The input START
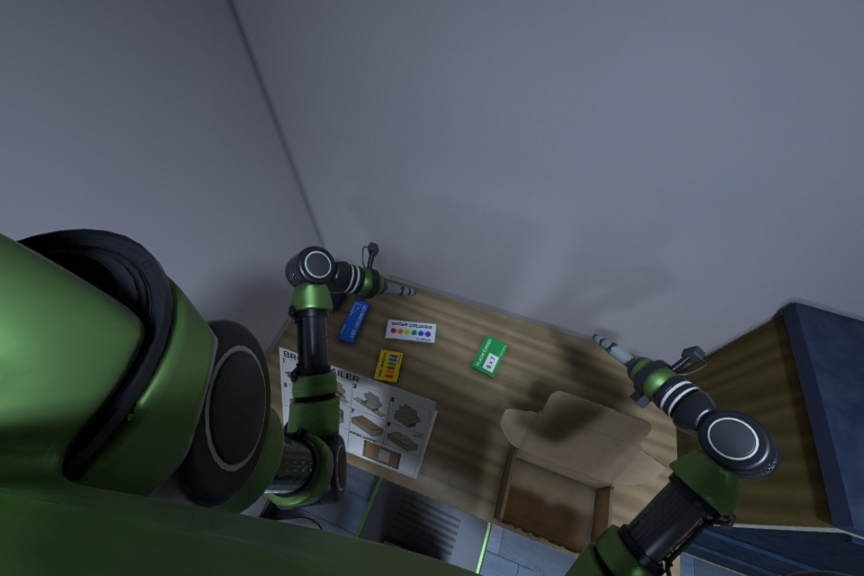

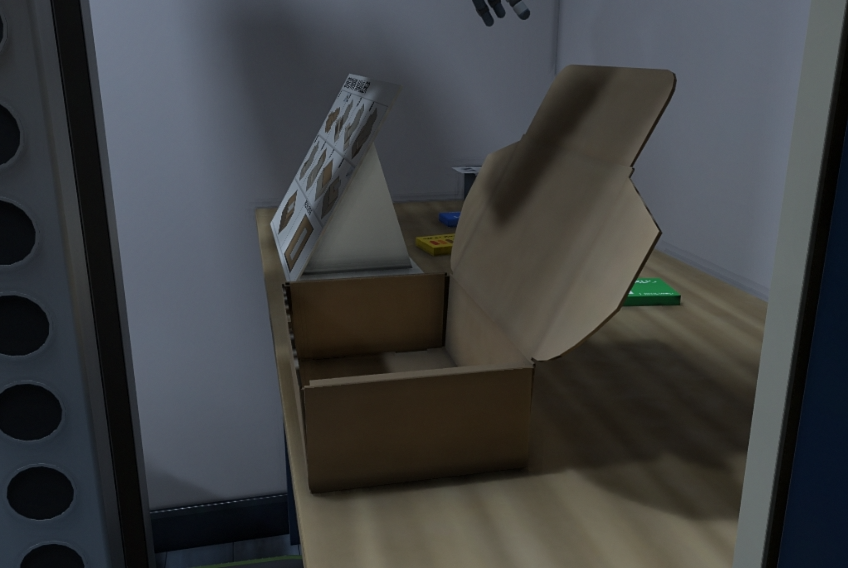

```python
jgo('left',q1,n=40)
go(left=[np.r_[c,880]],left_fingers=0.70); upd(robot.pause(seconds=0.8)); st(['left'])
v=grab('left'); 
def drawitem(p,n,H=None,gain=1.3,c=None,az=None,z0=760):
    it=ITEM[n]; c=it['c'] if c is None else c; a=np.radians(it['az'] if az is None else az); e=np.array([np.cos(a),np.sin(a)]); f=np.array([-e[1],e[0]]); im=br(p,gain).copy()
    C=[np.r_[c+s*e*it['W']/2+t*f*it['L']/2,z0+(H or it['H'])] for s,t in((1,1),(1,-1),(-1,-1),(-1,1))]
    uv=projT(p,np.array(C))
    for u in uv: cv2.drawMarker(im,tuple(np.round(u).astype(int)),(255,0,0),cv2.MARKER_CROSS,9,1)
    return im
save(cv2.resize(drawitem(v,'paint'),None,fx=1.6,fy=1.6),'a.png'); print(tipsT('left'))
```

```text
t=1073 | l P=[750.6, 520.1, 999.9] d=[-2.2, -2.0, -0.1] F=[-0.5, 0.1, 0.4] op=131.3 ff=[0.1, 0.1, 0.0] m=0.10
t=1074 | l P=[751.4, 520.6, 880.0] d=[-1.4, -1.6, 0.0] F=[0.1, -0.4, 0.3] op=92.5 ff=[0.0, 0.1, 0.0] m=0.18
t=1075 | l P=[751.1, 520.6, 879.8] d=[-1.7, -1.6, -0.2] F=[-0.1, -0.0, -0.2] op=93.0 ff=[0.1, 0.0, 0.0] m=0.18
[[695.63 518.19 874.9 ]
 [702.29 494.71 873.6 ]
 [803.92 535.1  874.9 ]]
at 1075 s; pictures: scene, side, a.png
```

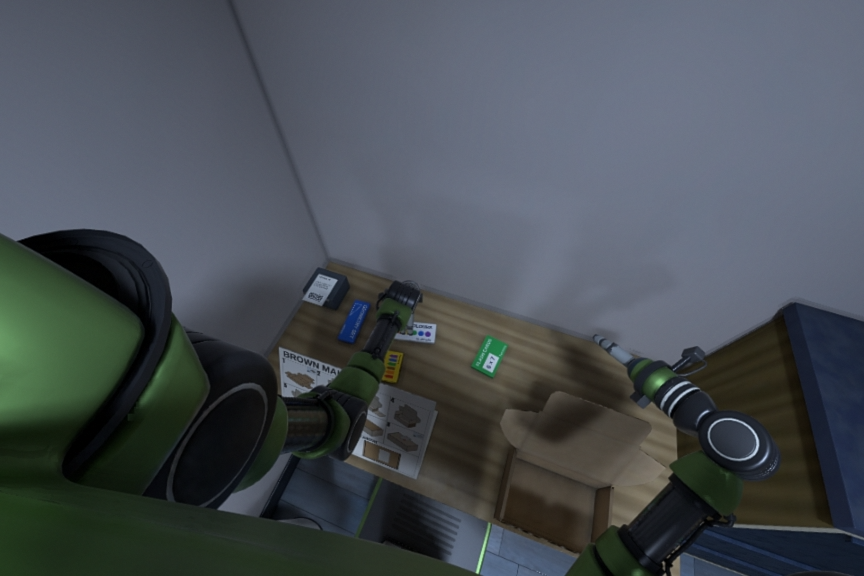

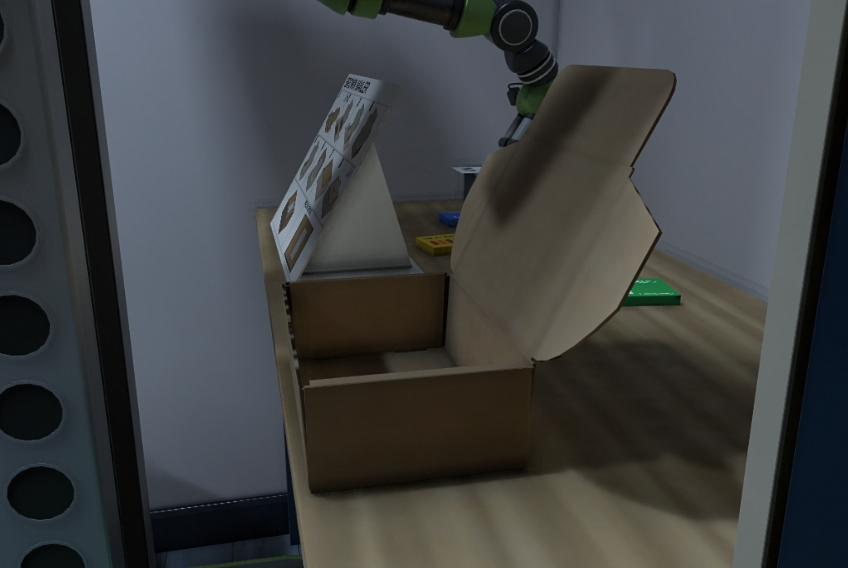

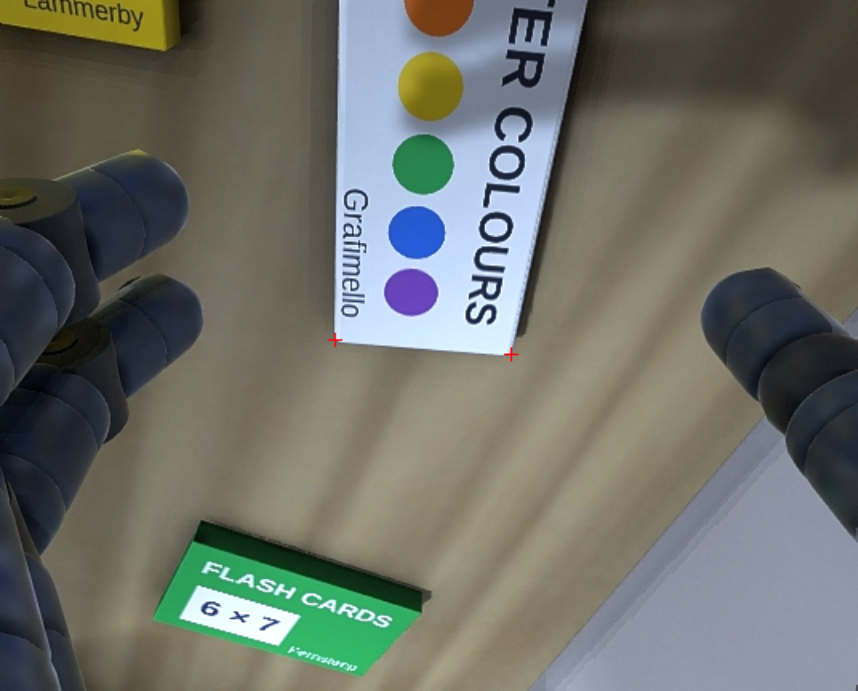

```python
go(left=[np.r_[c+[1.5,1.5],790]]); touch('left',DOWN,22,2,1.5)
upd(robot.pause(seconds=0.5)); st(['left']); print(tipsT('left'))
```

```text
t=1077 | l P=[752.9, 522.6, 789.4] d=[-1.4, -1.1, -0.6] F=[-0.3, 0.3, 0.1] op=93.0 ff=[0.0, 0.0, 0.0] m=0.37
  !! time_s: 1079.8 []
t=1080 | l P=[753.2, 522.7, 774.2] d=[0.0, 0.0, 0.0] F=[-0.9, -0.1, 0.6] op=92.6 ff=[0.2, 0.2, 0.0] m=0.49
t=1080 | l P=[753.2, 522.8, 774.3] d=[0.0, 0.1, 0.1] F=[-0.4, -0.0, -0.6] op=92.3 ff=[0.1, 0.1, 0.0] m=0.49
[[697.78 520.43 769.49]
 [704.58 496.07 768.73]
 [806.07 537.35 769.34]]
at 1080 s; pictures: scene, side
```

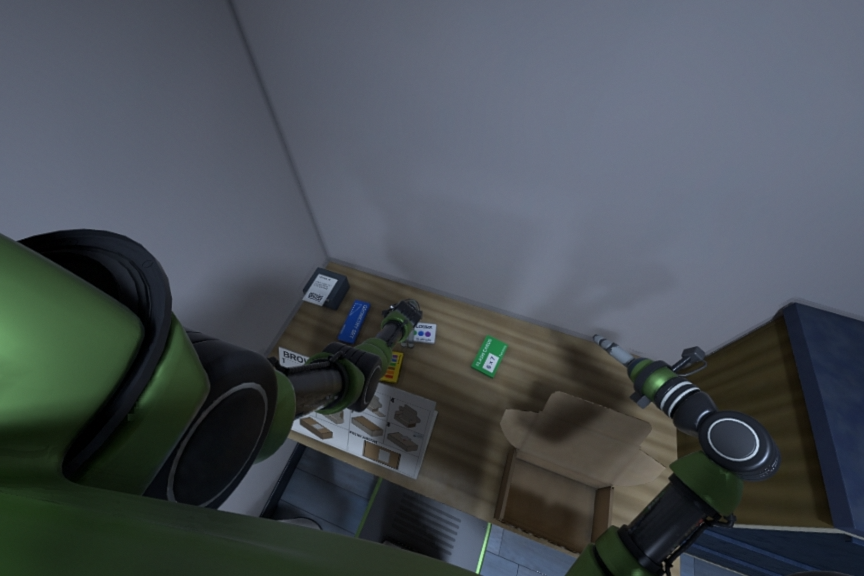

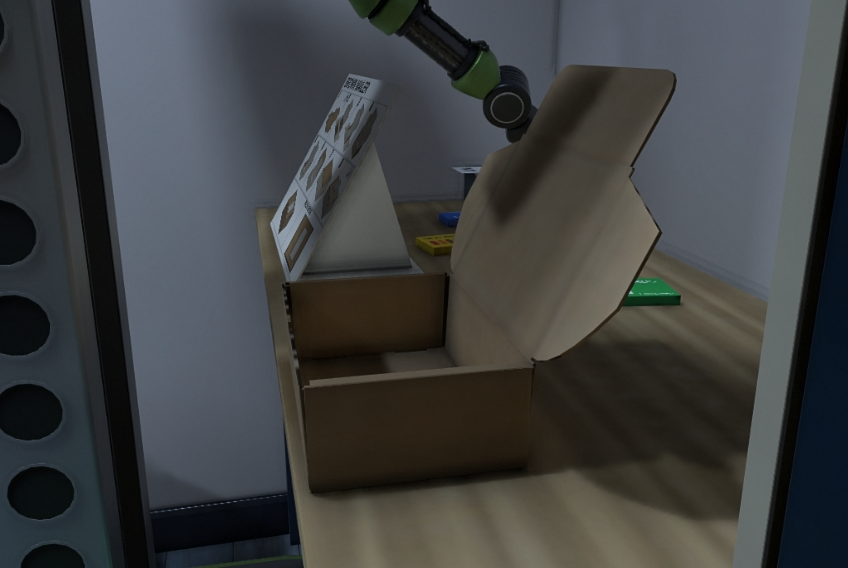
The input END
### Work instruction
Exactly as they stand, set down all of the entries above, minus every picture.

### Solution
```python
jgo('left',q1,n=40)
go(left=[np.r_[c,880]],left_fingers=0.70); upd(robot.pause(seconds=0.8)); st(['left'])
v=grab('left'); 
def drawitem(p,n,H=None,gain=1.3,c=None,az=None,z0=760):
    it=ITEM[n]; c=it['c'] if c is None else c; a=np.radians(it['az'] if az is None else az); e=np.array([np.cos(a),np.sin(a)]); f=np.array([-e[1],e[0]]); im=br(p,gain).copy()
    C=[np.r_[c+s*e*it['W']/2+t*f*it['L']/2,z0+(H or it['H'])] for s,t in((1,1),(1,-1),(-1,-1),(-1,1))]
    uv=projT(p,np.array(C))
    for u in uv: cv2.drawMarker(im,tuple(np.round(u).astype(int)),(255,0,0),cv2.MARKER_CROSS,9,1)
    return im
save(cv2.resize(drawitem(v,'paint'),None,fx=1.6,fy=1.6),'a.png'); print(tipsT('left'))
```

```text
t=1073 | l P=[750.6, 520.1, 999.9] d=[-2.2, -2.0, -0.1] F=[-0.5, 0.1, 0.4] op=131.3 ff=[0.1, 0.1, 0.0] m=0.10
t=1074 | l P=[751.4, 520.6, 880.0] d=[-1.4, -1.6, 0.0] F=[0.1, -0.4, 0.3] op=92.5 ff=[0.0, 0.1, 0.0] m=0.18
t=1075 | l P=[751.1, 520.6, 879.8] d=[-1.7, -1.6, -0.2] F=[-0.1, -0.0, -0.2] op=93.0 ff=[0.1, 0.0, 0.0] m=0.18
[[695.63 518.19 874.9 ]
 [702.29 494.71 873.6 ]
 [803.92 535.1  874.9 ]]
at 1075 s; pictures: scene, side, a.png
```




```python
go(left=[np.r_[c+[1.5,1.5],790]]); touch('left',DOWN,22,2,1.5)
upd(robot.pause(seconds=0.5)); st(['left']); print(tipsT('left'))
```

```text
t=1077 | l P=[752.9, 522.6, 789.4] d=[-1.4, -1.1, -0.6] F=[-0.3, 0.3, 0.1] op=93.0 ff=[0.0, 0.0, 0.0] m=0.37
  !! time_s: 1079.8 []
t=1080 | l P=[753.2, 522.7, 774.2] d=[0.0, 0.0, 0.0] F=[-0.9, -0.1, 0.6] op=92.6 ff=[0.2, 0.2, 0.0] m=0.49
t=1080 | l P=[753.2, 522.8, 774.3] d=[0.0, 0.1, 0.1] F=[-0.4, -0.0, -0.6] op=92.3 ff=[0.1, 0.1, 0.0] m=0.49
[[697.78 520.43 769.49]
 [704.58 496.07 768.73]
 [806.07 537.35 769.34]]
at 1080 s; pictures: scene, side
```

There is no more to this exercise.